Q: Why include the public key in the token instead of fetching it from a JWKS? A: A JWKS lookup would force the verifier to contact STRATT, which defeats the “anyone can verify” promise. The signature still chains back to a known root because the public key’s kid matches the audit_keys table — anyone curious enough can cross-check, but it is not required for verification.

Q: Why is /audit/ allowed in the public prefix list? A: A third party verifier (auditor, regulator, counterparty) must reach the page without an airlock account. The verification logic itself is what gates trust, not the network boundary.

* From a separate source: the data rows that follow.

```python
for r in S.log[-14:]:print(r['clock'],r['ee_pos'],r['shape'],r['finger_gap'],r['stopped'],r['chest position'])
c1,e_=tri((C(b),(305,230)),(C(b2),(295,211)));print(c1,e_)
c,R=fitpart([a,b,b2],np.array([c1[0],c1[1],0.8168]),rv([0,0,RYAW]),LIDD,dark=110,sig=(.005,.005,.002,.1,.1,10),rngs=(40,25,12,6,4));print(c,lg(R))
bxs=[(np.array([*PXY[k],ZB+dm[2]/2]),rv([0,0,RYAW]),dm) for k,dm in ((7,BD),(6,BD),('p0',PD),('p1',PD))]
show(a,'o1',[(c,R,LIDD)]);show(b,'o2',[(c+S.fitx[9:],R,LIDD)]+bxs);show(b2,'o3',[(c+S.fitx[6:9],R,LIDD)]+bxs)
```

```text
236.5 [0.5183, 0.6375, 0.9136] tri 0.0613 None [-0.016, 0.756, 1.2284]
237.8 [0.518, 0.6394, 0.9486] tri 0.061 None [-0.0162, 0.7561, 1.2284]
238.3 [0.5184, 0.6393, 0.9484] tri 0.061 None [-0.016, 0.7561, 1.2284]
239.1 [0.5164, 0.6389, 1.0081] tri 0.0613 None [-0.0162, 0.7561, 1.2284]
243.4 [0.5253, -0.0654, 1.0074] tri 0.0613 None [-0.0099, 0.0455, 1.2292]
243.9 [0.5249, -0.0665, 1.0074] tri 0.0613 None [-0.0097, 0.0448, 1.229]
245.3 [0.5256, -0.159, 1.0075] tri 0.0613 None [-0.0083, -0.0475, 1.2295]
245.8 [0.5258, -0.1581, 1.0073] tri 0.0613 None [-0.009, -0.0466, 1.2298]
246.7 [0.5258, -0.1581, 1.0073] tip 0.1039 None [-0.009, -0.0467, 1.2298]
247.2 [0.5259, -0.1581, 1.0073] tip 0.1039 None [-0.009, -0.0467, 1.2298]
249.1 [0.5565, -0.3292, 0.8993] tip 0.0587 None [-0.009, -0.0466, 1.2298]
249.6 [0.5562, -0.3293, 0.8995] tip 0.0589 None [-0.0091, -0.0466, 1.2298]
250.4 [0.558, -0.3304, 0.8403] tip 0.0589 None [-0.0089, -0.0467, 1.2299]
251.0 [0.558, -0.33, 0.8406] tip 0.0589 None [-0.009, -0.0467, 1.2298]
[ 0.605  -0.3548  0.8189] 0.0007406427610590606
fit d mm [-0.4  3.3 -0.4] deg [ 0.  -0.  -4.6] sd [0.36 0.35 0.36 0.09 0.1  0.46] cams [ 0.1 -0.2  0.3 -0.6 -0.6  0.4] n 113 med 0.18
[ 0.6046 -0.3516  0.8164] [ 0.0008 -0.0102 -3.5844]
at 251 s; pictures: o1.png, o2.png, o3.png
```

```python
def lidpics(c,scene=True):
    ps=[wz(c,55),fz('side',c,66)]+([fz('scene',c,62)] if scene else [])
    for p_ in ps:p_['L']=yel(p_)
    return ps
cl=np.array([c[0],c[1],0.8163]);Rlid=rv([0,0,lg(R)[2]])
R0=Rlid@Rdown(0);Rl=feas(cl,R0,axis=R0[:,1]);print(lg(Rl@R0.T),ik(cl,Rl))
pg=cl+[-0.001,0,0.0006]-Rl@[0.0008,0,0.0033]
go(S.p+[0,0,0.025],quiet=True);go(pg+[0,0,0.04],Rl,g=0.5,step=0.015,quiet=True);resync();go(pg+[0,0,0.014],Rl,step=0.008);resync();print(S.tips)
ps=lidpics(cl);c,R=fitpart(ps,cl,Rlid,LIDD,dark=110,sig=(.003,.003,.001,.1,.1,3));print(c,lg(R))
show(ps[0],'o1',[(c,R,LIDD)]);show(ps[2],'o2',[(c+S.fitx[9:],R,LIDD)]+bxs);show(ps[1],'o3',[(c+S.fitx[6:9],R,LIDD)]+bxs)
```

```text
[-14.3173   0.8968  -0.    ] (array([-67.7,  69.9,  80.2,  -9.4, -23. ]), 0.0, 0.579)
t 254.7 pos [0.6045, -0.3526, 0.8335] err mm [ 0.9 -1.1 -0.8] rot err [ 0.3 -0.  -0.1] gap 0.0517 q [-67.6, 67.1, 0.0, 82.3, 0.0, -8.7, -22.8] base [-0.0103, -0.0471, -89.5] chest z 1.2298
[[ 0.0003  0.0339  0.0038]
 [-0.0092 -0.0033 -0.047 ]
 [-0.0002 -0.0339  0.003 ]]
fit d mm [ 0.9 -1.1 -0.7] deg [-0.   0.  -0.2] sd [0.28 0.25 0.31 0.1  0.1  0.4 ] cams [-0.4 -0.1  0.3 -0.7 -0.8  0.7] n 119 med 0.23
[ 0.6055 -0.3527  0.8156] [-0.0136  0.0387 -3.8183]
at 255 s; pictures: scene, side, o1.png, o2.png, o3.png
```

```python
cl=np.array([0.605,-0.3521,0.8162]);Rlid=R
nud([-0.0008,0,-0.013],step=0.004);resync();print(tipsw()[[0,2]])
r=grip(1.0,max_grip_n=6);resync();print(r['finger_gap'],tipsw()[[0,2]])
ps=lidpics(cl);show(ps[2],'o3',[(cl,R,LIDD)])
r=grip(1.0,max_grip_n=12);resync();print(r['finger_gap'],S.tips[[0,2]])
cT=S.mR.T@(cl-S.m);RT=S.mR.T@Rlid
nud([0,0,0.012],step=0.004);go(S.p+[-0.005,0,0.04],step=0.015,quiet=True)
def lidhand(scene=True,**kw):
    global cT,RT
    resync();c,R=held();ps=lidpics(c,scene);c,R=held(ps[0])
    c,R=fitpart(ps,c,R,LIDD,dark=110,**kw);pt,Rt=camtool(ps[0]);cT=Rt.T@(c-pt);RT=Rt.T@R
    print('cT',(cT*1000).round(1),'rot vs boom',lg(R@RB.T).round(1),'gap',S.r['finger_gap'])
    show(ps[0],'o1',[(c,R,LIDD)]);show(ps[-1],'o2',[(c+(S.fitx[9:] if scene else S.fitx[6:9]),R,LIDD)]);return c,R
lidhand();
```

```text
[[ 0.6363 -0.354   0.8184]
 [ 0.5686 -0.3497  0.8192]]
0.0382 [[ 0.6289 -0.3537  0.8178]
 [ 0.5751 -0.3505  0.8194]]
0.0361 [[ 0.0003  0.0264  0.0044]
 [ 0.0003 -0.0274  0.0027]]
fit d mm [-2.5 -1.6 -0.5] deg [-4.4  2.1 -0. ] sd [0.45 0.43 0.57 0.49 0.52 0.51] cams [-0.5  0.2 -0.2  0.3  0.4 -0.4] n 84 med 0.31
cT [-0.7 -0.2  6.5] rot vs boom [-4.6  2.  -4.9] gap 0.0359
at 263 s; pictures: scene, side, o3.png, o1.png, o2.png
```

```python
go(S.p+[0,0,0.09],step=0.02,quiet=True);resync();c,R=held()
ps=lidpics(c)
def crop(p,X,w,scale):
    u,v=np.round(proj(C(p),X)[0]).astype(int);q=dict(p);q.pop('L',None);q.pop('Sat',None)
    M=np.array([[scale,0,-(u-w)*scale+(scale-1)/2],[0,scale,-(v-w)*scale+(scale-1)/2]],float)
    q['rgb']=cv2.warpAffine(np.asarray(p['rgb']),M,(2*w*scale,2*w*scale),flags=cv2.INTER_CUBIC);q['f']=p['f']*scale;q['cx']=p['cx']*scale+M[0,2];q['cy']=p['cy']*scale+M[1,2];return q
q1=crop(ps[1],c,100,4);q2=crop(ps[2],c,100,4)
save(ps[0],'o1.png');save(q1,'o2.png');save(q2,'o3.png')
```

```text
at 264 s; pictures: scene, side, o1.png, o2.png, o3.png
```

Q: What happens once envelope.exp is past? A: verifyAuditToken returns valid: false with reason="expired"; the page renders the failure section. The signature is still mathematically valid but the issuer chose to bound how long the link should be honoured.

Examples

Counsel emails a regulator a link https://stratt.dev/audit/<token>. The regulator opens it on their machine. Meridian renders 14 events, each tagged with the agent designation, justification quote, unit URI, and Blake3 hash of the artefact at that moment. The regulator pastes the artefact into a separate Blake3 hasher, confirms the hashes match, and signs off — without ever logging in.